W trawach się rozkochuję. Nawet fakt że bordowe rozplenice, zarówno Rubrum jak i Vertigo, są jednoroczne - nie powstrzyma mnie przed ich kupowaniem. Robią niesamowite wrażenie. W realu jeszcze lepsze niż na moich marnych zdjęciach.
Z róż nie rezygnuję, choć często przeklinam. Posadziłam teraz jeszcze osiem sztuk, m.in. dokupiłam Minervę, Blue For you oraz wymarzoną Pashminę. Będzie się działo...
Wando dzień dobry. Moje zdjęcia nigdy nie dorównają twoim.

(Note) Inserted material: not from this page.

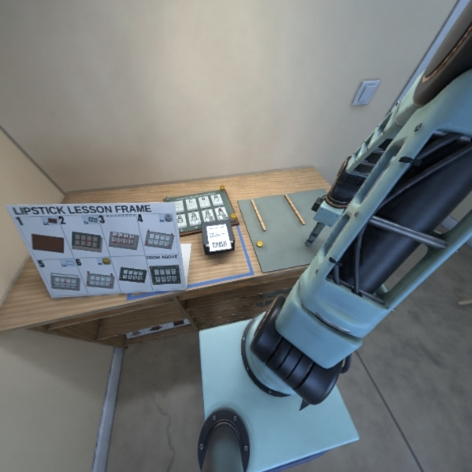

Tak się jakoś udało dość przyzwoicie.
Masz rację, okres kolekcjonerstwa mam już chyba za sobą. Pewnie jeszcze będę popełniać błędy, bo czasem trzeba coś kupić oczami. Ale główny nurt nakreślony i tego się spróbuję trzymać.
Nena, Aniu trawy u mnie też niektóre poległy. Wszystkie carexy, miskantów też większość, no i rozplenic kilka. Ale te co zostały, mają się całkiem nieźle. Ostnice dostałam od forumki, mają nasionka, nie wszystkie, ale może coś się uda zebrać. Mam jedną rozplenicę, która mi się wysiała. Będę pielęgnować te siewki, jak przeżyją to mogę ci podesłać. Po Red Barony też możesz podjechać wiosną bo póki co dają radę. Może nie są ekspansywne ale też nie zanikają. Tak więc jest okazja do odwiedzin
Daysy, u mnie trawy też walczą bo mam głównie cień. Te kilka miejsc ze słonkiem to za mało by mnie uszczęśliwić, niestety.

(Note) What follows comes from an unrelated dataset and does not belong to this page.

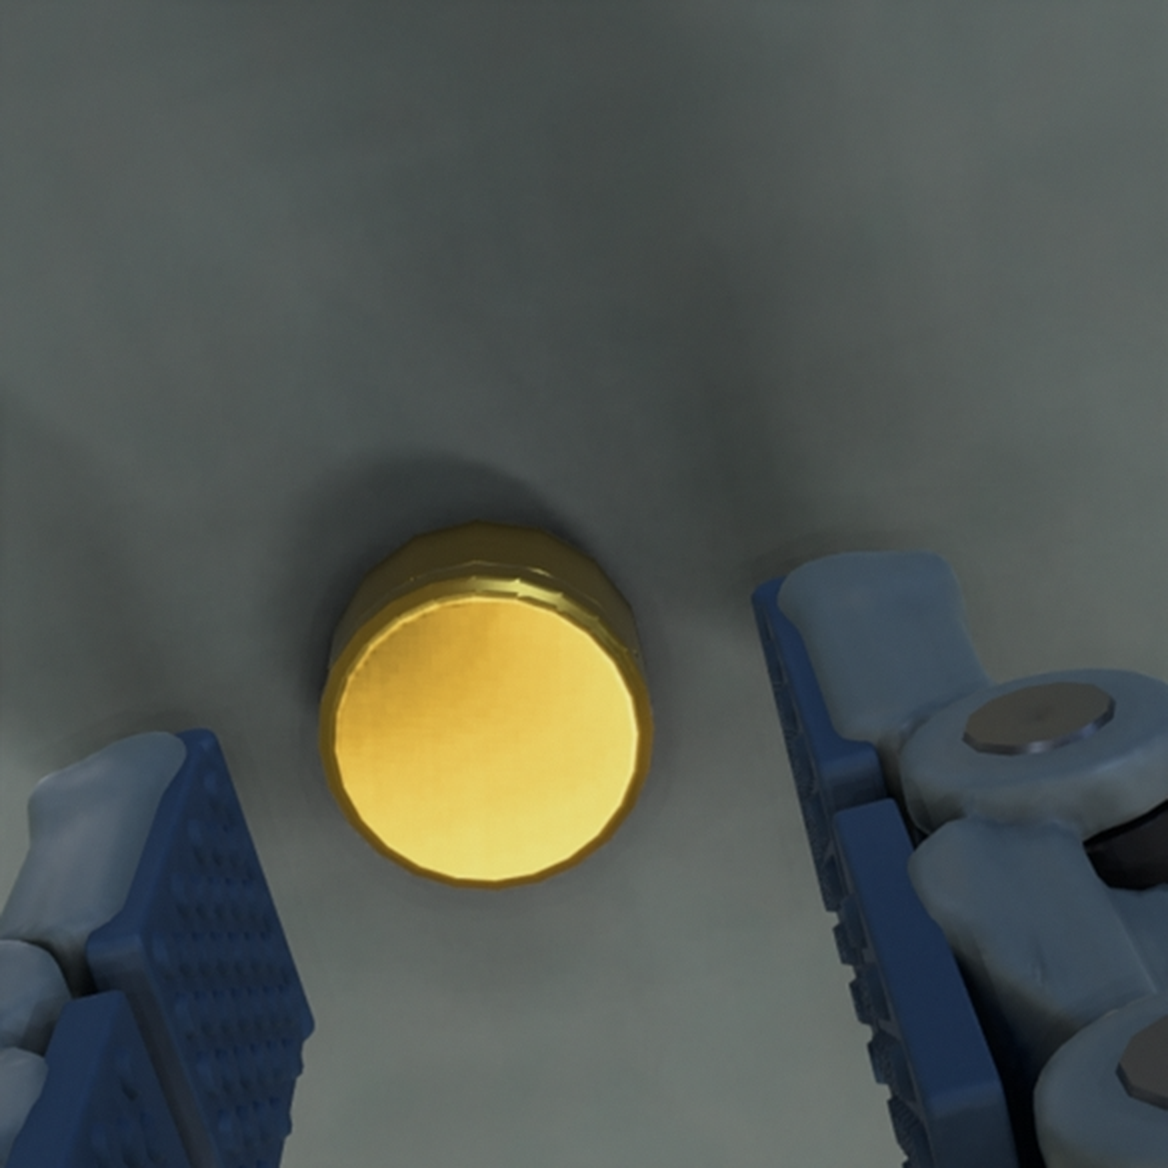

Ale to fakt że glina nie jest dobra dla traw. Poza tym ta zima była okropna. Niby niezbyt zimno, a trawy zmarniały. Może miały zbyt mokro? Ja straciłam co najmniej 10 miskantów. Ale nie zamierzam się poddawać i dokupię nowe.
Mam miskanty Red Feder w półcieniu i nawet dały radę zakwitnąć. Choć zimę przeżyła tylko połowa z nich. Więc próbuj. Ja z pewnością będę dosadzać, również w te cieniste miejsca. Poza tym jest sporo traw które preferują cień, z osławioną Hakonechloa na czele. No i trzcinniki mają tylko pół dnia słońca i też jest ok. Polecam też molinię Variegatę i Karl Foerster. Kwitną mi w półcieniu. W przyszłym roku będę miała więcej doświadczeń w tym zakresie.
Ale myślę że trzeba zaryzykować
- daysy
- Przyjaciel Forum - gold
- Posty: 4554
- Od: 13 lut 2014, o 12:45
- Opryskiwacze MAROLEX: 0 szt.
- Lokalizacja: woj.łódzkie
Re: Aprilkowy las ......i róże. Cz 7
Dzięki za podpowiedź w sprawie traw, a powiesz mi co to za ciemna trawa rośnie przy hortensjach?. Ja w tym roku posiałam ryż ozdobny, też był taki ciemny, ale dużo niższy niż Twoja trawa. Jeden krzaczek zasmakował mojej Sarze, która systematycznie go uszczykiwała przez co stracił na urodzie.
W przyszłym roku posieję więcej i wcześniej, bo późną jesienią zobaczyłam, że ma również kwiatostany, tylko jasno zielone, które pięknie wyglądały na ciemnym tle liści.
W przyszłym roku posieję więcej i wcześniej, bo późną jesienią zobaczyłam, że ma również kwiatostany, tylko jasno zielone, które pięknie wyglądały na ciemnym tle liści.